E il premier lo sa che sono stato ricevuto due volte a Roma dai segretari di due ministri (Carrozza e Giannini) per parlare dell’argomento, col prevedibile risultato di altrettanti, grevi, silenzi istituzionali successivi?
E sempre il premier lo sa che il ministro Giannini, con la quale saremmo stati nello stesso posto, qui a Palermo in occasione della consegna delle pergamene ai nuovi dottori di ricerca, alla stessa ora, a pochi metri l’uno dall’altro, ha rifiutato di incontrarmi per cinque minuti?
“Ha i minuti contati” mi è stato detto dalla segreteria del Miur.
Il premier, come giudicherebbe tutto ciò?
Va da sé che se lo avessi invitato io alla manifestazione di ieri, 13 settembre, nel quarto anniversario della morte di Norman, avrebbe declinato l’invito affidandosi alla specialità dei nostri governanti: il silenzio istituzionale.
Immedesimarsi in quella che oltre ad essere una tragedia per la mia famiglia, riverbera un dramma generazionale non se ne parla, vero, caro il mio premier?
E interrogare il ministro del Miur sui suoi silenzi – che diventano per caduta libera, complici – non se ne parla nemmeno, ovvio, no?

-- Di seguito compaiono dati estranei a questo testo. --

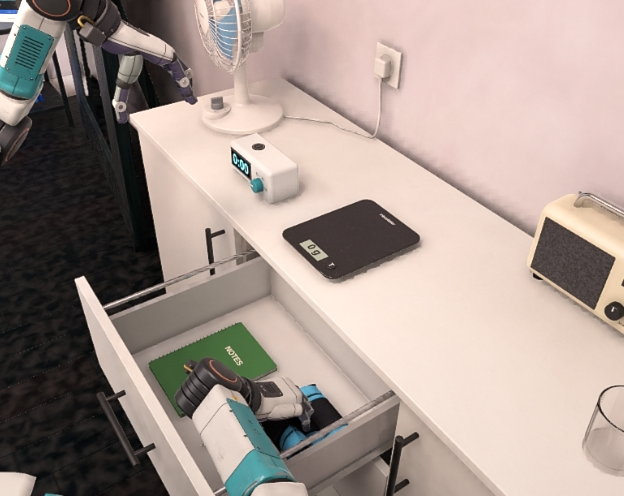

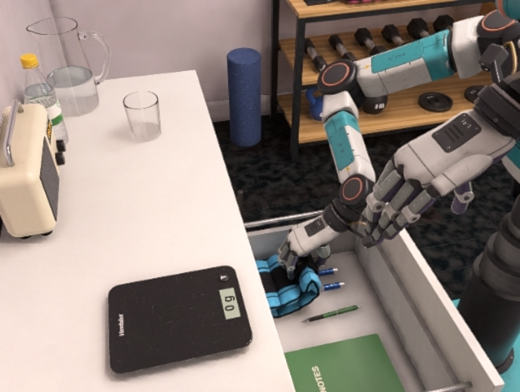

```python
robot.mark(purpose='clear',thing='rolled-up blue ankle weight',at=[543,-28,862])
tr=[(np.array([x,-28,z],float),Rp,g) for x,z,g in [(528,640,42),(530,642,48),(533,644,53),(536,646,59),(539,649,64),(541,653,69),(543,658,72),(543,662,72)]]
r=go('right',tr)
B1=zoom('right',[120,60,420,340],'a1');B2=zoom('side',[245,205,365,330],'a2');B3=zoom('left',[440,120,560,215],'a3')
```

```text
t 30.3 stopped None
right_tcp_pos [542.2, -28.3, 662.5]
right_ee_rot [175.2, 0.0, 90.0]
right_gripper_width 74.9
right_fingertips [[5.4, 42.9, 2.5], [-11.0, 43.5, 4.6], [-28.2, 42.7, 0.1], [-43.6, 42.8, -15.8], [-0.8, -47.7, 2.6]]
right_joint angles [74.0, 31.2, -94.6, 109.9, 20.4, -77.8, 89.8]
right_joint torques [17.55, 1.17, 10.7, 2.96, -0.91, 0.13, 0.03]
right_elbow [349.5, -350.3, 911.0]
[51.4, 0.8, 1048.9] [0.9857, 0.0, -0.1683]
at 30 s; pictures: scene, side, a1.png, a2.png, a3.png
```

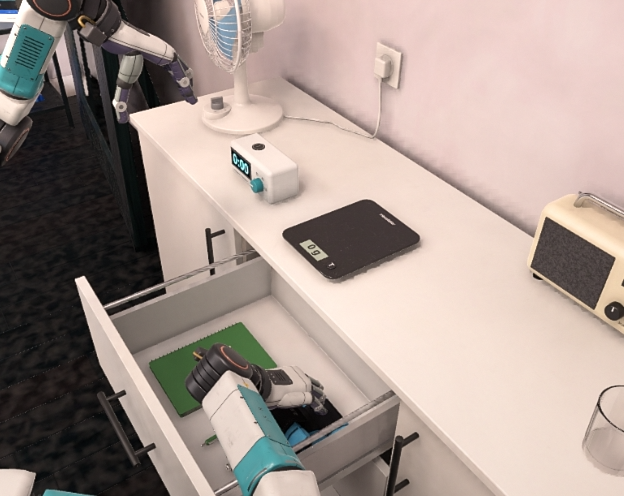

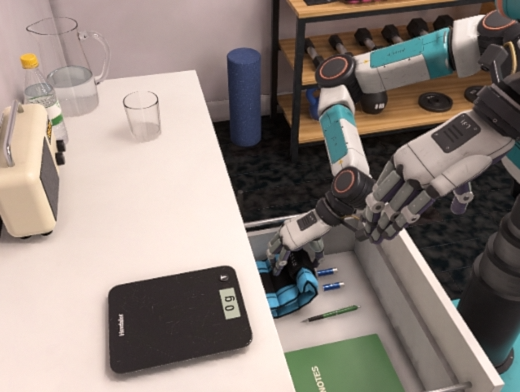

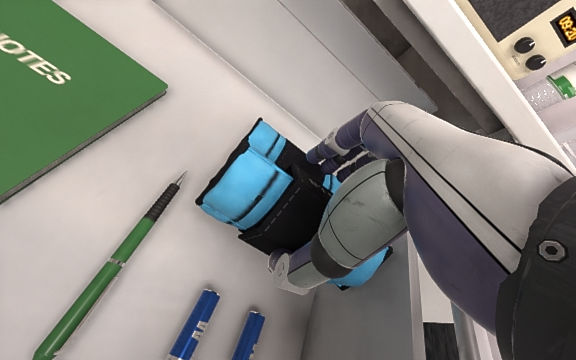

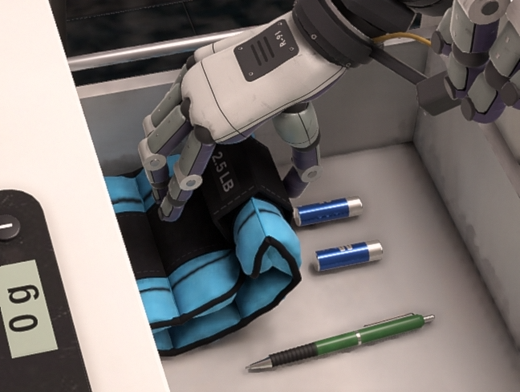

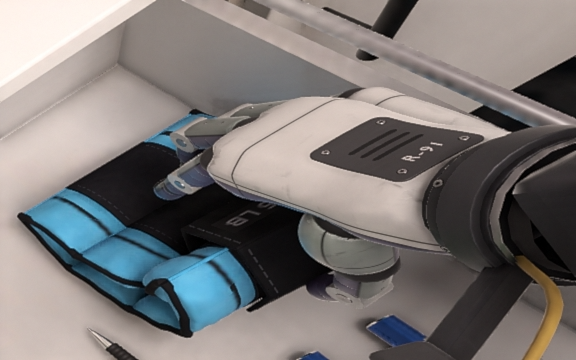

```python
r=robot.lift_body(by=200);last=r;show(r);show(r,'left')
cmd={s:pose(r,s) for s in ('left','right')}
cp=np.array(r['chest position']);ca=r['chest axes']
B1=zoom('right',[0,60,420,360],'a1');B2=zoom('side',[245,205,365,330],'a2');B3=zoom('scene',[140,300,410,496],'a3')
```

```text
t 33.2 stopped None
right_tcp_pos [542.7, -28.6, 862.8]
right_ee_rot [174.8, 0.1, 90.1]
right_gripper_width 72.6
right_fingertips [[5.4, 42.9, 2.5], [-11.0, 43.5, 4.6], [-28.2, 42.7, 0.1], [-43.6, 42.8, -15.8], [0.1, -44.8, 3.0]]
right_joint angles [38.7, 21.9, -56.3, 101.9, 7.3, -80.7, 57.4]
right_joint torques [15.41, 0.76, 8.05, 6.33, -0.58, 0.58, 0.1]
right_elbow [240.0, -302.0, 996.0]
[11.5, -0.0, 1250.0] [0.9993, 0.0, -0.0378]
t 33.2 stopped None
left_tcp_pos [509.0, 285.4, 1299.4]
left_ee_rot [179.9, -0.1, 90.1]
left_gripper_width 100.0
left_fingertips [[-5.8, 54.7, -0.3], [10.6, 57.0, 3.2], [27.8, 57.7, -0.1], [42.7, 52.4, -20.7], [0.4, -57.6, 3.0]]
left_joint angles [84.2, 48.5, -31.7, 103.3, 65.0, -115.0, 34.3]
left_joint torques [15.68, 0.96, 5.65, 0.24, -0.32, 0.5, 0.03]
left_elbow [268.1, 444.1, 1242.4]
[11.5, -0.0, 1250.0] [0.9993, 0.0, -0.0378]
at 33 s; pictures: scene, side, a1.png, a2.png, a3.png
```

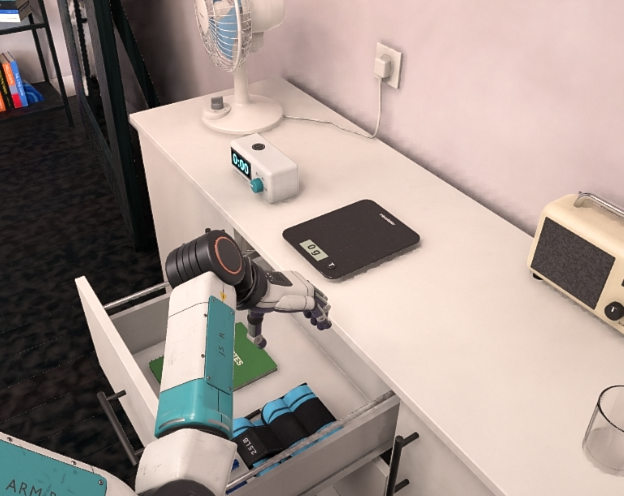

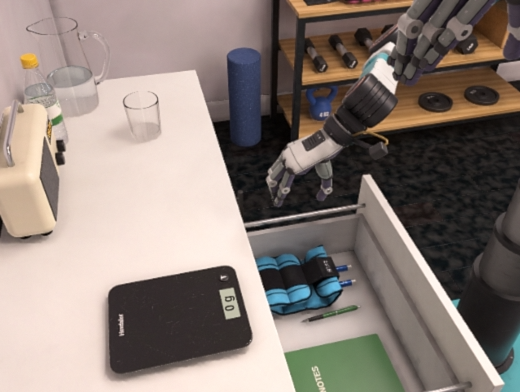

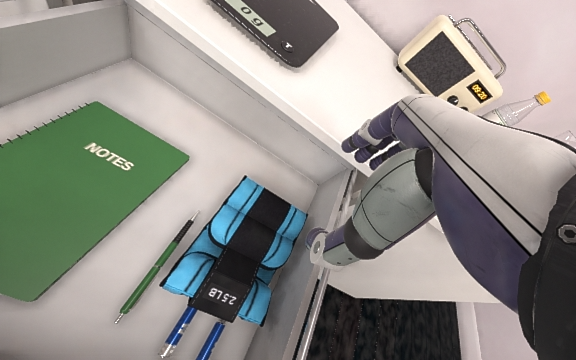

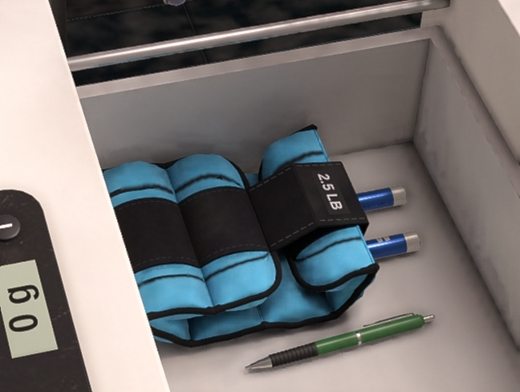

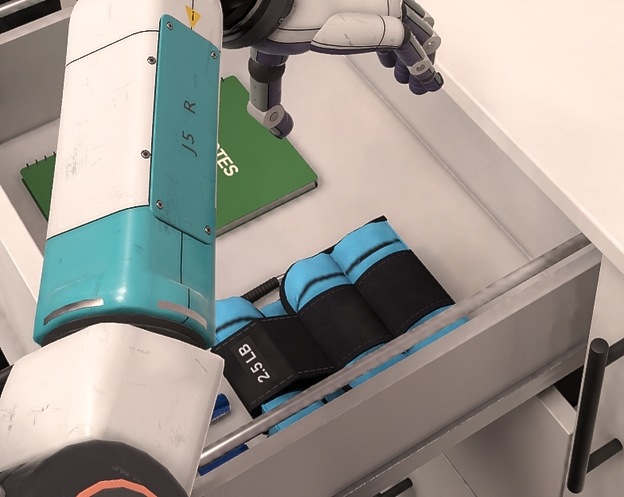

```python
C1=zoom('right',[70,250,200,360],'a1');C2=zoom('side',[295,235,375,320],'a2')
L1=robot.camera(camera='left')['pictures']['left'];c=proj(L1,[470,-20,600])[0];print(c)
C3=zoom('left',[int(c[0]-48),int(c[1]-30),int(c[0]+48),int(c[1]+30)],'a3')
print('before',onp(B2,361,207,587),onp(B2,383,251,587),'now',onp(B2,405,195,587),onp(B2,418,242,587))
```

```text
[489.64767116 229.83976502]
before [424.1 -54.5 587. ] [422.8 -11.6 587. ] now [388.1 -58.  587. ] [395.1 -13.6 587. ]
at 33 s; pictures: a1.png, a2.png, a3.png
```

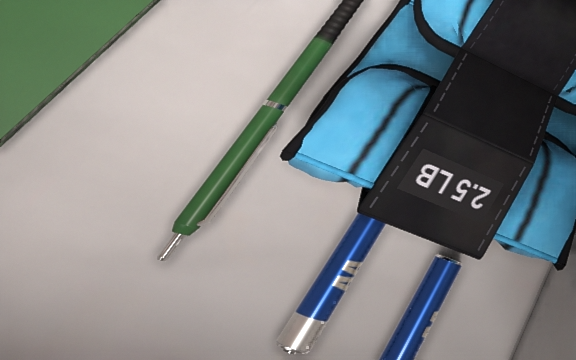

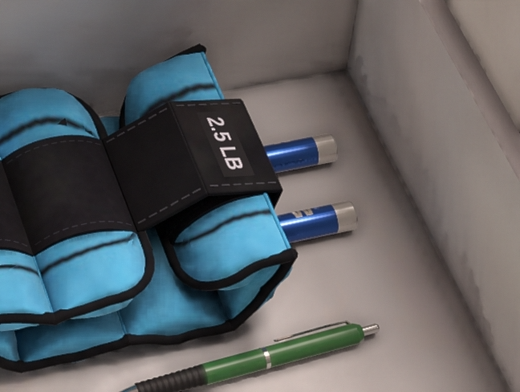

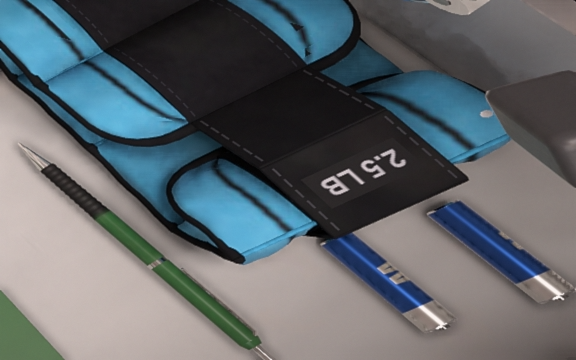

Già, vuoi mettere affrontare un problema così rognoso, con un secchio d’acqua gelata sulla testa che fa il giro del web?
Oggi Norman è il simbolo di un’intera generazione di studenti e precari, che non a caso è stata definita “Generazione Norman” o, diversamente, “Generazione no future”, le piaccia o no caro il mio premier.
Chiaramente lei, presidente, non sa di che diavolo io stia parlando.
La politica, purtroppo, fin qui non ha fatto altro che nascondere maldestramente la polvere sotto il tappeto, affinché nessuno la vedesse. Ma quella polvere è sempre lì, basta sollevare un lembo di “quel” tappeto per rimettere in circolo gli indesiderati granelli di pulviscolo
Nell’urlo accusatorio – ancora purtroppo inascoltato – di mio figlio contro i “padroni del Sapere”, i mafiosi di Stato, i nepotisti e i tagliagole legittimati dalle istituzioni, c’è tutta l’ingiustizia della quale è capace questa italietta ipocrita ‘di macerie e polvere’, ‘porca’ (per dirla con Vittorio Sereni), ‘buttanissima’ almeno quanto la Sicilia nella definizione di Pietrangelo Buttafuoco.
Un’italietta da avanspettacolo che fa sembrare i nani dei giganti, purtroppo generatrice di un sistema malato, deviato, che non tentenno a definire distampo mafioso.
Benvenuto a Palermo signor presidente, troverà un città pulita per l’occasione e la stampa parlerà di lei come un devoto del Beato Pino Puglisi; di un capo dell’esecutivo attento e disponibile.